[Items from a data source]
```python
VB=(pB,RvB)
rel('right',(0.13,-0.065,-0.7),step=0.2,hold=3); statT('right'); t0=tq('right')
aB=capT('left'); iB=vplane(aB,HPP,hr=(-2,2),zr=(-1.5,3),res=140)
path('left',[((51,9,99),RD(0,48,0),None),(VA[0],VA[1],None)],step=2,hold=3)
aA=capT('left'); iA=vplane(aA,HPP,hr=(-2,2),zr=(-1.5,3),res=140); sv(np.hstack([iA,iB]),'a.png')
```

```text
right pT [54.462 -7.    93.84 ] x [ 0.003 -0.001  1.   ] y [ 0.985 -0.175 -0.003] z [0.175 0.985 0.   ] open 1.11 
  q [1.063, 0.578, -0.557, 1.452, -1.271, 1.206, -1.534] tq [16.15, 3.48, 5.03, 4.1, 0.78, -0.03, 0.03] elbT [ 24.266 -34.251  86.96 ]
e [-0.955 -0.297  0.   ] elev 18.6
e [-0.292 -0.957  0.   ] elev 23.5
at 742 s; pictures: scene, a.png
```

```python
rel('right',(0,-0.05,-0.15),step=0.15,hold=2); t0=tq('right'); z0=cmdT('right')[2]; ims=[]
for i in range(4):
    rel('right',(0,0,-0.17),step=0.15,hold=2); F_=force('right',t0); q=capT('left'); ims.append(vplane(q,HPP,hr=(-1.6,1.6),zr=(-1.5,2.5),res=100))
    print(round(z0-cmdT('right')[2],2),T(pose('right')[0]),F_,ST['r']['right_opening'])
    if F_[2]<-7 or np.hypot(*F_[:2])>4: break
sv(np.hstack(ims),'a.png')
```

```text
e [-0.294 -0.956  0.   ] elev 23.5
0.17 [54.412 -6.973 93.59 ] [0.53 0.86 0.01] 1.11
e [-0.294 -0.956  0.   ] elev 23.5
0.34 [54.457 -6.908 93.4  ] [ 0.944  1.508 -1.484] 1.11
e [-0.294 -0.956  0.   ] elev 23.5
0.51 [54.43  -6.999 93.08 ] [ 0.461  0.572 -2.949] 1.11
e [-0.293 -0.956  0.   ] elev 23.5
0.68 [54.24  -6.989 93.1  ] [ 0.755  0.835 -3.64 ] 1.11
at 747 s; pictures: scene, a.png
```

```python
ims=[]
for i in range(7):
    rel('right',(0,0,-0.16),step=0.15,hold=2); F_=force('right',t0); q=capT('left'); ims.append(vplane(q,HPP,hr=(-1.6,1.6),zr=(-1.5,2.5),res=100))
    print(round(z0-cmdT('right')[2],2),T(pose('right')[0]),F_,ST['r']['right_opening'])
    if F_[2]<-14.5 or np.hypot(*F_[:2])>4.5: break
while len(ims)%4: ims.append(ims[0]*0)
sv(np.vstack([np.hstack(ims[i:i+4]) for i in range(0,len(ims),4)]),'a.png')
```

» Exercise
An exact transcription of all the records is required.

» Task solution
```python
VB=(pB,RvB)
rel('right',(0.13,-0.065,-0.7),step=0.2,hold=3); statT('right'); t0=tq('right')
aB=capT('left'); iB=vplane(aB,HPP,hr=(-2,2),zr=(-1.5,3),res=140)
path('left',[((51,9,99),RD(0,48,0),None),(VA[0],VA[1],None)],step=2,hold=3)
aA=capT('left'); iA=vplane(aA,HPP,hr=(-2,2),zr=(-1.5,3),res=140); sv(np.hstack([iA,iB]),'a.png')
```

```text
right pT [54.462 -7.    93.84 ] x [ 0.003 -0.001  1.   ] y [ 0.985 -0.175 -0.003] z [0.175 0.985 0.   ] open 1.11 
  q [1.063, 0.578, -0.557, 1.452, -1.271, 1.206, -1.534] tq [16.15, 3.48, 5.03, 4.1, 0.78, -0.03, 0.03] elbT [ 24.266 -34.251  86.96 ]
e [-0.955 -0.297  0.   ] elev 18.6
e [-0.292 -0.957  0.   ] elev 23.5
at 742 s; pictures: scene, a.png
```

```python
rel('right',(0,-0.05,-0.15),step=0.15,hold=2); t0=tq('right'); z0=cmdT('right')[2]; ims=[]
for i in range(4):
    rel('right',(0,0,-0.17),step=0.15,hold=2); F_=force('right',t0); q=capT('left'); ims.append(vplane(q,HPP,hr=(-1.6,1.6),zr=(-1.5,2.5),res=100))
    print(round(z0-cmdT('right')[2],2),T(pose('right')[0]),F_,ST['r']['right_opening'])
    if F_[2]<-7 or np.hypot(*F_[:2])>4: break
sv(np.hstack(ims),'a.png')
```

```text
e [-0.294 -0.956  0.   ] elev 23.5
0.17 [54.412 -6.973 93.59 ] [0.53 0.86 0.01] 1.11
e [-0.294 -0.956  0.   ] elev 23.5
0.34 [54.457 -6.908 93.4  ] [ 0.944  1.508 -1.484] 1.11
e [-0.294 -0.956  0.   ] elev 23.5
0.51 [54.43  -6.999 93.08 ] [ 0.461  0.572 -2.949] 1.11
e [-0.293 -0.956  0.   ] elev 23.5
0.68 [54.24  -6.989 93.1  ] [ 0.755  0.835 -3.64 ] 1.11
at 747 s; pictures: scene, a.png
```

```python
ims=[]
for i in range(7):
    rel('right',(0,0,-0.16),step=0.15,hold=2); F_=force('right',t0); q=capT('left'); ims.append(vplane(q,HPP,hr=(-1.6,1.6),zr=(-1.5,2.5),res=100))
    print(round(z0-cmdT('right')[2],2),T(pose('right')[0]),F_,ST['r']['right_opening'])
    if F_[2]<-14.5 or np.hypot(*F_[:2])>4.5: break
while len(ims)%4: ims.append(ims[0]*0)
sv(np.vstack([np.hstack(ims[i:i+4]) for i in range(0,len(ims),4)]),'a.png')
```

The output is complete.